Introduction to Statistical Machine Learning Semester 2, 2019 The University of Adelaide
Assignment 1
Instructions and submission guidelines:
• The assignment consists of a report and a matlab (or Python) implementation of binary class linear Support Vector Machines (SVMs).
• Explain the key points in the report.
• Make sure that your writing is legible and clear, and the mathematical symbols are consistent.
• Make sure that your Matlab or Python code is well commented and can be executed directly.
• You should sign an assessment declaration coversheet to submit with your assignment. The
assessment declaration coversheet is included in the zip file.
• Submit your report and all your code and report via Canvas on the course web page.
Reading
We have briefly covered soft margin binary SVMs in Lecture 3. Please read the SVM tutorial [1] and the guide [3] for more details to complete the assignment.
Report
Please write down your understanding of binary class linear SVMs (within 3 pages) and experiment comparison of your code and an existing implementation of SVMs, libsvm [2] (within 3 pages) in the report. So in total, you have at most 8 pages for the report. This is no strict format of the report (rather than the page limit). The purpose of the report is to show what you have understood about SVMs and what you have done to make your code correct.
The report should at least cover the following key points (not limited to) :
• The primal form and its dual form for both hard margin and soft margin case;
• Concept of support vectors;
• Why max margin is good;
• Concepts of generalisation/test error;
• Experimental results including comparison between your implemetaiton and libsvm.
Code
• Please implement soft margin binary class linear SVMs by
– solving the primal problem. – solving the dual problem.

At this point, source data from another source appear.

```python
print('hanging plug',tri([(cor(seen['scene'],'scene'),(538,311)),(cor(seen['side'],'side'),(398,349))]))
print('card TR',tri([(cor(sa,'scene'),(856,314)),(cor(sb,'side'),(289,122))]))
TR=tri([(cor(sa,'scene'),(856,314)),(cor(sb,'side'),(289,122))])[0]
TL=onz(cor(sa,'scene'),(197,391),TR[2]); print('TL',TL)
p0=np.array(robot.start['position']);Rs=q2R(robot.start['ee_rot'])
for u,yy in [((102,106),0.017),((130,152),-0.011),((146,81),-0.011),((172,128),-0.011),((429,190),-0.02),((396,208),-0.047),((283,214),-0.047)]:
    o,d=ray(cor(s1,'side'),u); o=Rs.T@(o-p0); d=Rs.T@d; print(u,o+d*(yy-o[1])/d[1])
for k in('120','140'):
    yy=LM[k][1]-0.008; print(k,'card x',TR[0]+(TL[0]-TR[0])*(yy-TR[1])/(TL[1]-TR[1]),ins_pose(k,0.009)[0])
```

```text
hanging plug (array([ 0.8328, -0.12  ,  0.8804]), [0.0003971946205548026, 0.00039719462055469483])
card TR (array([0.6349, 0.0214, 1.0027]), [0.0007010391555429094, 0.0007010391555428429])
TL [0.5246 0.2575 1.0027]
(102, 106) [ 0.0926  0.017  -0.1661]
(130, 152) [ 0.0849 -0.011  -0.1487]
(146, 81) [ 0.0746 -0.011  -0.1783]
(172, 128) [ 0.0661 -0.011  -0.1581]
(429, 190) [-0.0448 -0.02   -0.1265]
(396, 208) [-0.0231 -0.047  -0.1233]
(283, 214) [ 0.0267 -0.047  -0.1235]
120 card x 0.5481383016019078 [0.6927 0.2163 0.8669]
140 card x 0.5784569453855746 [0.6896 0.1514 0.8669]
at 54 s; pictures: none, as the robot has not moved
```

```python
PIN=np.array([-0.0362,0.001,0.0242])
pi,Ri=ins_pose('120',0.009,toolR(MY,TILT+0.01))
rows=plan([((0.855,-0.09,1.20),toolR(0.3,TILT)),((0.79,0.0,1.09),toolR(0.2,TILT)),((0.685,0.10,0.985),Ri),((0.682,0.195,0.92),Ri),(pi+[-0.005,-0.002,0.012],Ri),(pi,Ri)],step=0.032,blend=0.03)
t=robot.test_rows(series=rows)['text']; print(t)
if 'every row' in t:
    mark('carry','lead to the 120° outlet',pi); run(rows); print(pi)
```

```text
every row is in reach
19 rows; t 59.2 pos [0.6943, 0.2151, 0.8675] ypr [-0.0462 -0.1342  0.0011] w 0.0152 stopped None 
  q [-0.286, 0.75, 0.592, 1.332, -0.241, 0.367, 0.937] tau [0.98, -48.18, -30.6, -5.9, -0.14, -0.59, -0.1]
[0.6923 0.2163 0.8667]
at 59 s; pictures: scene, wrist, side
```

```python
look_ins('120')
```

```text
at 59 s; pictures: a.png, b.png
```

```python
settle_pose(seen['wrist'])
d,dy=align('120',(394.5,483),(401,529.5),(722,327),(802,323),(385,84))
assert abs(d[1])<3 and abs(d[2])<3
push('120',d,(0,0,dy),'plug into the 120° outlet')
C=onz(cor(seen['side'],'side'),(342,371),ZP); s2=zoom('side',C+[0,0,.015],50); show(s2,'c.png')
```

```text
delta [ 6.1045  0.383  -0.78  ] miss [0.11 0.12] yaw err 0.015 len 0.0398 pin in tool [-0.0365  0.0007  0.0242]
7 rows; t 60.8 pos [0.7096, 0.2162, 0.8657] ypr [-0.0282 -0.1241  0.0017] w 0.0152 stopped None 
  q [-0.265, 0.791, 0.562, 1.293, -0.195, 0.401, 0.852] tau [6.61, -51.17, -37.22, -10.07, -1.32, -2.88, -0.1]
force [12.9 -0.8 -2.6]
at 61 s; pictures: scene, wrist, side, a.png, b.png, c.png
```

• You are encouraged to use the matlab optimisation tool cvx http://cvxr.com/cvx/ or Python tool https://cvxopt.org/ to solve the above two optimisation problems (the primal and dual)
• You are not allowed to directly call SVM API in matlab or python, apart from calling libsvm for comparison (Note that the formulations in the libsvm and yours might be slightly different, thus you will need to figure out the difference and correspondence.)
• The data for training and testing are included. Please check the README file inside the zip file. You need to run your SVM using this provided dataset
Marking criteria
Total score has 100 points with the following breakdown:
1. Define variables before you use them [5 points]
2. Primal and dual forms of hard and soft margin SVMs [20 points]
3. Concept of support vectors (two types) [10 points]
4. Discussions on why max margin is good [5 points]
5. Experiments
(a) compare your w, b obtained via solving the primal problem, with the w, b reconstructed by the dual variables obtained via solving the dual problem (both the results and the reconstruction formulation) [5 points]
(b) check duality gap of yours (both the result and the formulation) [5 points] (c) compare your w, b, α with those of libsvm [5 points]
(d) compare training and testing errors of your code and libsvm [5 points]
(e) code [40 points]
Please note that all responses/answers to all above checkpoints should be included in the report, not in the code.
References
[1] Christopher J.C. Burges. A tutorial on support vector machines for pattern recognition. Data Mining and Knowledge Discovery, 2:121–167, 1998.
[2] C.C. Chang and C.J. Lin. LIBSVM: a library for support vector machines, 2001. Software available at http://www.csie.ntu.edu.tw/~cjlin/libsvm.
[3] Chih-Wei Hsu, Chih-Chung Chang, and Chih-Jen Lin. A Practical Guide to Support Vector Classification, 2010.